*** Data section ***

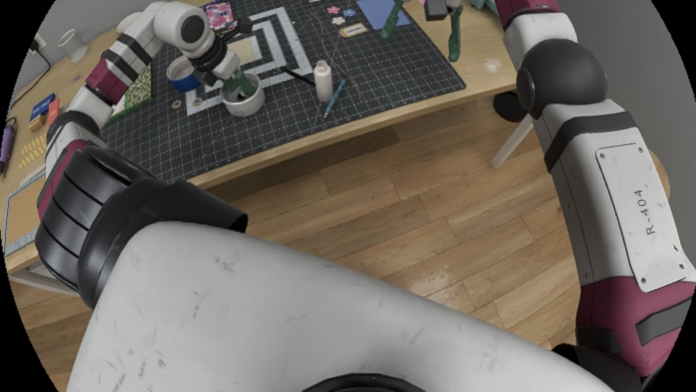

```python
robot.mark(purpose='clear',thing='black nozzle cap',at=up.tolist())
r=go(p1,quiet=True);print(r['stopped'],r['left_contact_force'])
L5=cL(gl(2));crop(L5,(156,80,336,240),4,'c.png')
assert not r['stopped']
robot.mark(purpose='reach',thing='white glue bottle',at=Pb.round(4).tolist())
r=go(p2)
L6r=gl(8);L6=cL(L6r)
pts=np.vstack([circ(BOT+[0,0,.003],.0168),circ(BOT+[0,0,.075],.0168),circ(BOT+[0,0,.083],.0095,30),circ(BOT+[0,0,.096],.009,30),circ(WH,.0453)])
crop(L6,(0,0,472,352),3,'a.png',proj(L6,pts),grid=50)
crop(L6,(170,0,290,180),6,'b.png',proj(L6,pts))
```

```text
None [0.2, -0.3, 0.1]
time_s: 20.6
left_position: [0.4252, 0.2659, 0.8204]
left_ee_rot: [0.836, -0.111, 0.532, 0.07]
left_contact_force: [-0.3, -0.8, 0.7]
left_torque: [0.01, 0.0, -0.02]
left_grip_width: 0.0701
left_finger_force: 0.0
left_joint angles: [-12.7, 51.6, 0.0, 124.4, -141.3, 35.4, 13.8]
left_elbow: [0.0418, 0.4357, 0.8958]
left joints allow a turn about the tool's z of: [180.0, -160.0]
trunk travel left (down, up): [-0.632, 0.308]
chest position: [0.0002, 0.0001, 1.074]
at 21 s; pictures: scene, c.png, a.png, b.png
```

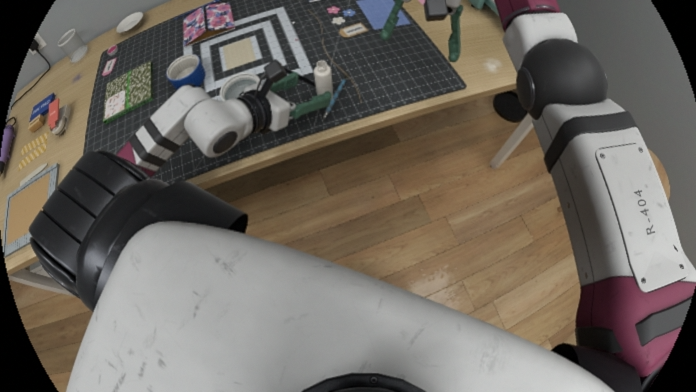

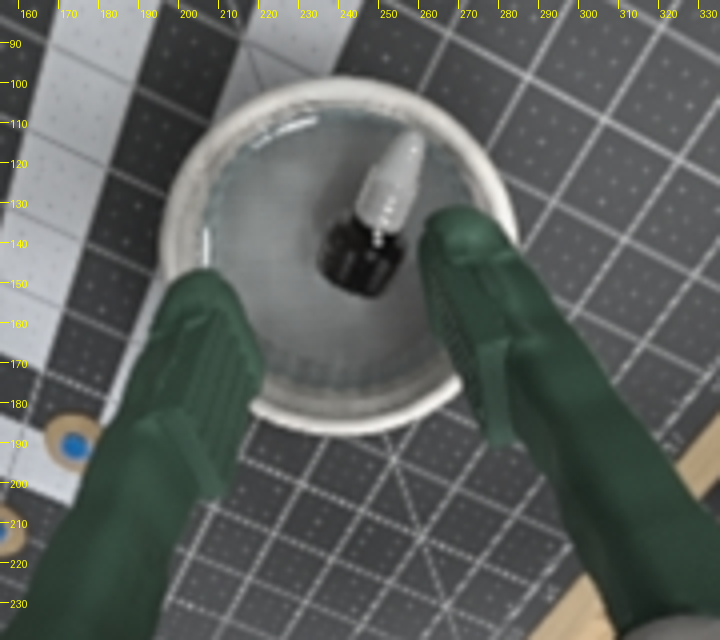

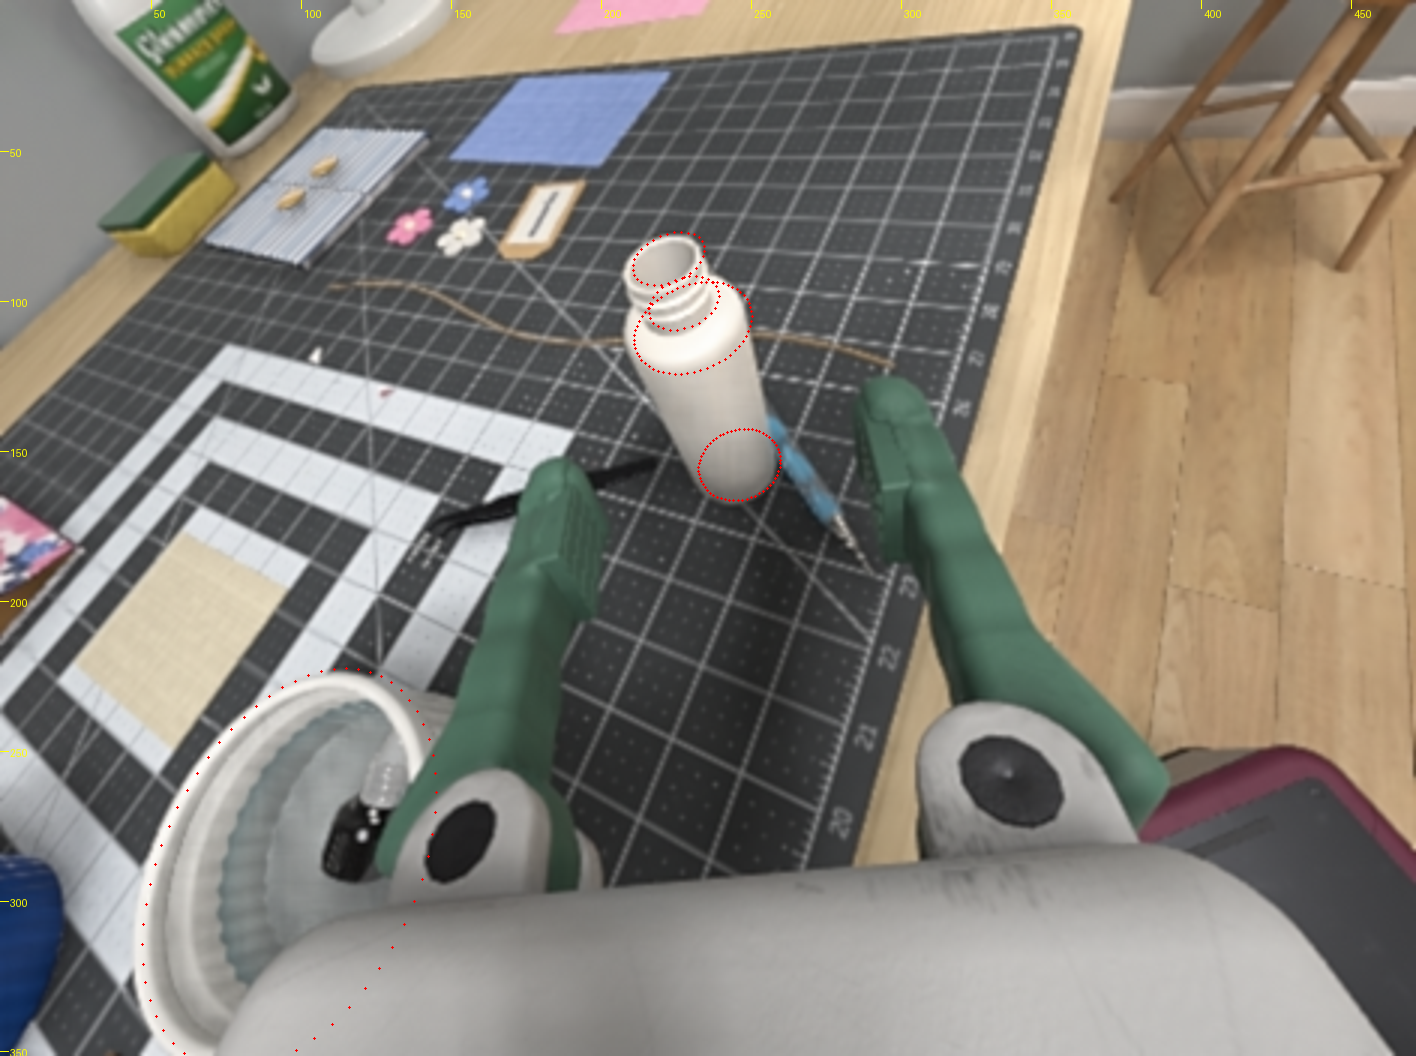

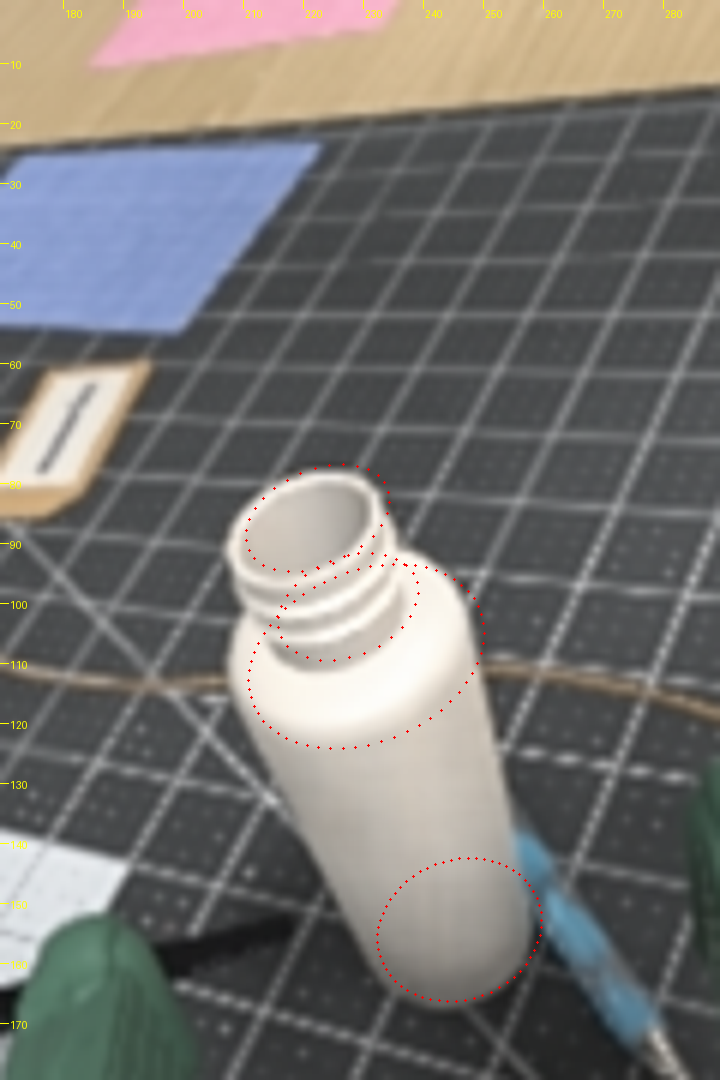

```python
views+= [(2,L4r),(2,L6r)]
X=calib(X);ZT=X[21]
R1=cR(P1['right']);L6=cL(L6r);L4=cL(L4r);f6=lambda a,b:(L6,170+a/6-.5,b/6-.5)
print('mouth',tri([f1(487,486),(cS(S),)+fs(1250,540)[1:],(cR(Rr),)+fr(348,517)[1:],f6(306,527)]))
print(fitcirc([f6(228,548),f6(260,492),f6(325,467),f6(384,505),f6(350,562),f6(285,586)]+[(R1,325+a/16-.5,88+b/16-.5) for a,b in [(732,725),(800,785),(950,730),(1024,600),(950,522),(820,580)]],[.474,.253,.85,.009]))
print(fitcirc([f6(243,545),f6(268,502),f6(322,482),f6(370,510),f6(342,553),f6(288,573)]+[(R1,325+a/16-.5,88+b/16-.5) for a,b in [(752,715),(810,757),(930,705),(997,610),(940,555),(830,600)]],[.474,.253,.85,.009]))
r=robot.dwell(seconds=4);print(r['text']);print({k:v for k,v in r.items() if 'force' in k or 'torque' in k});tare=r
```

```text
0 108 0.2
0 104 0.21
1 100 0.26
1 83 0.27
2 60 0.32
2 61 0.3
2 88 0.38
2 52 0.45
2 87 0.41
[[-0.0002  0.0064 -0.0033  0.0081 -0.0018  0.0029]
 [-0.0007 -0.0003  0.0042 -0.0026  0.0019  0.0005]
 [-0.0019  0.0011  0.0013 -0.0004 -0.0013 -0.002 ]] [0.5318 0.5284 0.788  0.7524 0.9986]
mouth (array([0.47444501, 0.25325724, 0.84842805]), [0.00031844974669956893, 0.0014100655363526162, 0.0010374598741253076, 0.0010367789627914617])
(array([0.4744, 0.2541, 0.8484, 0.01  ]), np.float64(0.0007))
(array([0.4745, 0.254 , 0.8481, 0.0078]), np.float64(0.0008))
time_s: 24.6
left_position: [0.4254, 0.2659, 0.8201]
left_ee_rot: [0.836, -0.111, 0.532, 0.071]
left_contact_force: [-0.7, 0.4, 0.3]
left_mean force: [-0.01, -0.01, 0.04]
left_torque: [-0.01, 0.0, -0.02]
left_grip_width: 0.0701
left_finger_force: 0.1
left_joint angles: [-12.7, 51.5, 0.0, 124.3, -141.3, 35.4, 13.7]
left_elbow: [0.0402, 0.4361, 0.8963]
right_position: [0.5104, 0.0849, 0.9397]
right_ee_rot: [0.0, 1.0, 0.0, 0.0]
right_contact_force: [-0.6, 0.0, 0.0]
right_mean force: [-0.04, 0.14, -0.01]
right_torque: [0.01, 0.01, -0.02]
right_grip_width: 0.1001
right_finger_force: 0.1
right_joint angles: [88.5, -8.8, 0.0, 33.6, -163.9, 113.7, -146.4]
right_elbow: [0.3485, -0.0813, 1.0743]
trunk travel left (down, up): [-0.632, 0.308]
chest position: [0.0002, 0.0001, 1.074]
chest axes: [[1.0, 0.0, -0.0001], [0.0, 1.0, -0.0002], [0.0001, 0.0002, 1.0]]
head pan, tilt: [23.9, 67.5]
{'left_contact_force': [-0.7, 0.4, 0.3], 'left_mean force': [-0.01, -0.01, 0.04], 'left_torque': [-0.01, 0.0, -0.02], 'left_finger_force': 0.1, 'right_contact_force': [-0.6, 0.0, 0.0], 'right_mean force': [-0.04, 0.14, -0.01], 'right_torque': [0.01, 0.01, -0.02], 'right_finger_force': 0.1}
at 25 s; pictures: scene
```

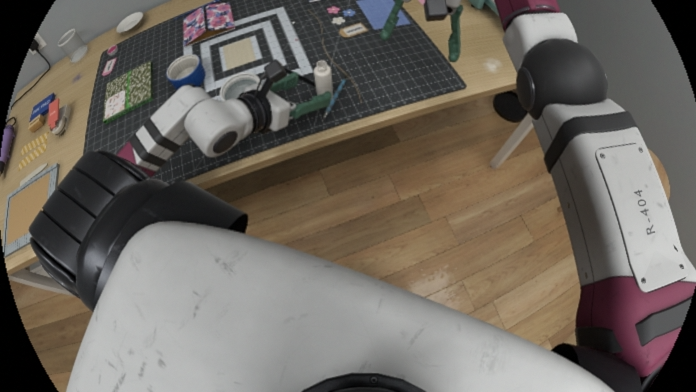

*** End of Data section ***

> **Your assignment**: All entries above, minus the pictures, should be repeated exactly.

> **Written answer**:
```python
robot.mark(purpose='clear',thing='black nozzle cap',at=up.tolist())
r=go(p1,quiet=True);print(r['stopped'],r['left_contact_force'])
L5=cL(gl(2));crop(L5,(156,80,336,240),4,'c.png')
assert not r['stopped']
robot.mark(purpose='reach',thing='white glue bottle',at=Pb.round(4).tolist())
r=go(p2)
L6r=gl(8);L6=cL(L6r)
pts=np.vstack([circ(BOT+[0,0,.003],.0168),circ(BOT+[0,0,.075],.0168),circ(BOT+[0,0,.083],.0095,30),circ(BOT+[0,0,.096],.009,30),circ(WH,.0453)])
crop(L6,(0,0,472,352),3,'a.png',proj(L6,pts),grid=50)
crop(L6,(170,0,290,180),6,'b.png',proj(L6,pts))
```

```text
None [0.2, -0.3, 0.1]
time_s: 20.6
left_position: [0.4252, 0.2659, 0.8204]
left_ee_rot: [0.836, -0.111, 0.532, 0.07]
left_contact_force: [-0.3, -0.8, 0.7]
left_torque: [0.01, 0.0, -0.02]
left_grip_width: 0.0701
left_finger_force: 0.0
left_joint angles: [-12.7, 51.6, 0.0, 124.4, -141.3, 35.4, 13.8]
left_elbow: [0.0418, 0.4357, 0.8958]
left joints allow a turn about the tool's z of: [180.0, -160.0]
trunk travel left (down, up): [-0.632, 0.308]
chest position: [0.0002, 0.0001, 1.074]
at 21 s; pictures: scene, c.png, a.png, b.png
```





```python
views+= [(2,L4r),(2,L6r)]
X=calib(X);ZT=X[21]
R1=cR(P1['right']);L6=cL(L6r);L4=cL(L4r);f6=lambda a,b:(L6,170+a/6-.5,b/6-.5)
print('mouth',tri([f1(487,486),(cS(S),)+fs(1250,540)[1:],(cR(Rr),)+fr(348,517)[1:],f6(306,527)]))
print(fitcirc([f6(228,548),f6(260,492),f6(325,467),f6(384,505),f6(350,562),f6(285,586)]+[(R1,325+a/16-.5,88+b/16-.5) for a,b in [(732,725),(800,785),(950,730),(1024,600),(950,522),(820,580)]],[.474,.253,.85,.009]))
print(fitcirc([f6(243,545),f6(268,502),f6(322,482),f6(370,510),f6(342,553),f6(288,573)]+[(R1,325+a/16-.5,88+b/16-.5) for a,b in [(752,715),(810,757),(930,705),(997,610),(940,555),(830,600)]],[.474,.253,.85,.009]))
r=robot.dwell(seconds=4);print(r['text']);print({k:v for k,v in r.items() if 'force' in k or 'torque' in k});tare=r
```

```text
0 108 0.2
0 104 0.21
1 100 0.26
1 83 0.27
2 60 0.32
2 61 0.3
2 88 0.38
2 52 0.45
2 87 0.41
[[-0.0002  0.0064 -0.0033  0.0081 -0.0018  0.0029]
 [-0.0007 -0.0003  0.0042 -0.0026  0.0019  0.0005]
 [-0.0019  0.0011  0.0013 -0.0004 -0.0013 -0.002 ]] [0.5318 0.5284 0.788  0.7524 0.9986]
mouth (array([0.47444501, 0.25325724, 0.84842805]), [0.00031844974669956893, 0.0014100655363526162, 0.0010374598741253076, 0.0010367789627914617])
(array([0.4744, 0.2541, 0.8484, 0.01  ]), np.float64(0.0007))
(array([0.4745, 0.254 , 0.8481, 0.0078]), np.float64(0.0008))
time_s: 24.6
left_position: [0.4254, 0.2659, 0.8201]
left_ee_rot: [0.836, -0.111, 0.532, 0.071]
left_contact_force: [-0.7, 0.4, 0.3]
left_mean force: [-0.01, -0.01, 0.04]
left_torque: [-0.01, 0.0, -0.02]
left_grip_width: 0.0701
left_finger_force: 0.1
left_joint angles: [-12.7, 51.5, 0.0, 124.3, -141.3, 35.4, 13.7]
left_elbow: [0.0402, 0.4361, 0.8963]
right_position: [0.5104, 0.0849, 0.9397]
right_ee_rot: [0.0, 1.0, 0.0, 0.0]
right_contact_force: [-0.6, 0.0, 0.0]
right_mean force: [-0.04, 0.14, -0.01]
right_torque: [0.01, 0.01, -0.02]
right_grip_width: 0.1001
right_finger_force: 0.1
right_joint angles: [88.5, -8.8, 0.0, 33.6, -163.9, 113.7, -146.4]
right_elbow: [0.3485, -0.0813, 1.0743]
trunk travel left (down, up): [-0.632, 0.308]
chest position: [0.0002, 0.0001, 1.074]
chest axes: [[1.0, 0.0, -0.0001], [0.0, 1.0, -0.0002], [0.0001, 0.0002, 1.0]]
head pan, tilt: [23.9, 67.5]
{'left_contact_force': [-0.7, 0.4, 0.3], 'left_mean force': [-0.01, -0.01, 0.04], 'left_torque': [-0.01, 0.0, -0.02], 'left_finger_force': 0.1, 'right_contact_force': [-0.6, 0.0, 0.0], 'right_mean force': [-0.04, 0.14, -0.01], 'right_torque': [0.01, 0.01, -0.02], 'right_finger_force': 0.1}
at 25 s; pictures: scene
```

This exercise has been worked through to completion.